Moritz Lenz wrote:
> From S29:
>
> : =item end
> :
> :  our Any method end (@array: ) is export
> :
> : Returns the final subscript of the first dimension; for a one-dimensional
> : array this simply the index of the final element.  For fixed dimensions
> : this is the declared maximum subscript.  For non-fixed dimensions
> (undeclared
> : or explicitly declared with C<*>), the actual last element is used.
>
>
> The last sentence  seems to suggest that not the index of the last
> element is returned, but the element itself. (Which I think is pretty weird)
>
>
> And S02:
>
> : The C<$#foo> notation is dead.  Use C<@foo.end> or C<@foo[*-1]> instead.
> : (Or C<@foo.shape[$dimension]> for multidimensional arrays.)
>
> That doesn't clean it up totally either.
>
> So what should <a b c>.end return? 2 or 'c'?
> (Currently pugs and elf return 2, rakudo 'c').
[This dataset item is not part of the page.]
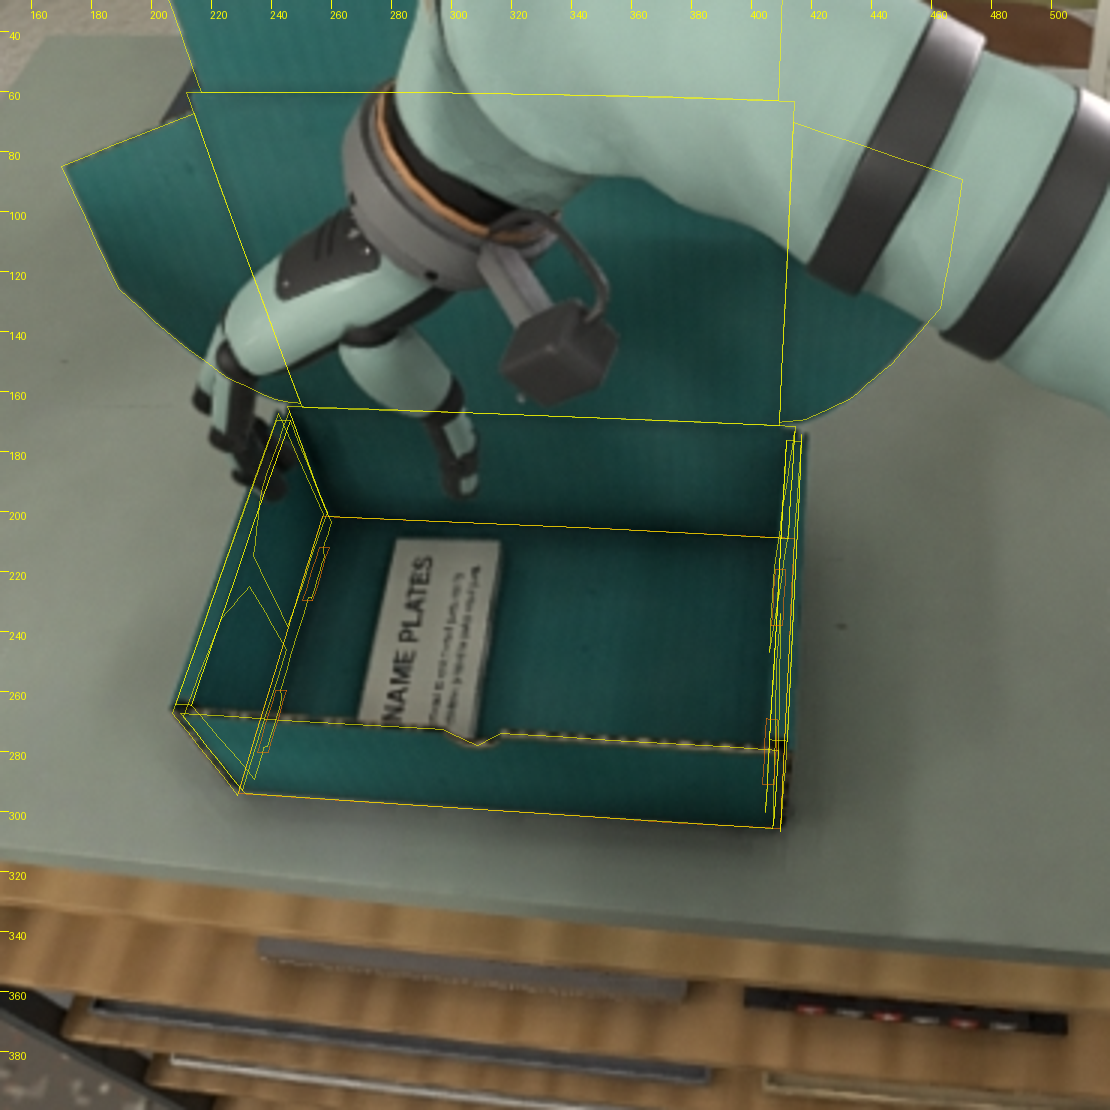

@foo[*-1] would return 'c'.  @foo[*-1]:k would return 2.  So the
question is whether @foo.end returns @foo[*-1] or @foo[*-1]:k.

You might also allow 'end' to take an adverb the way that 'postfix:[]'
does, allowing you to explicitly choose what you want returned; but
that still doesn't answer the question of what to return by default.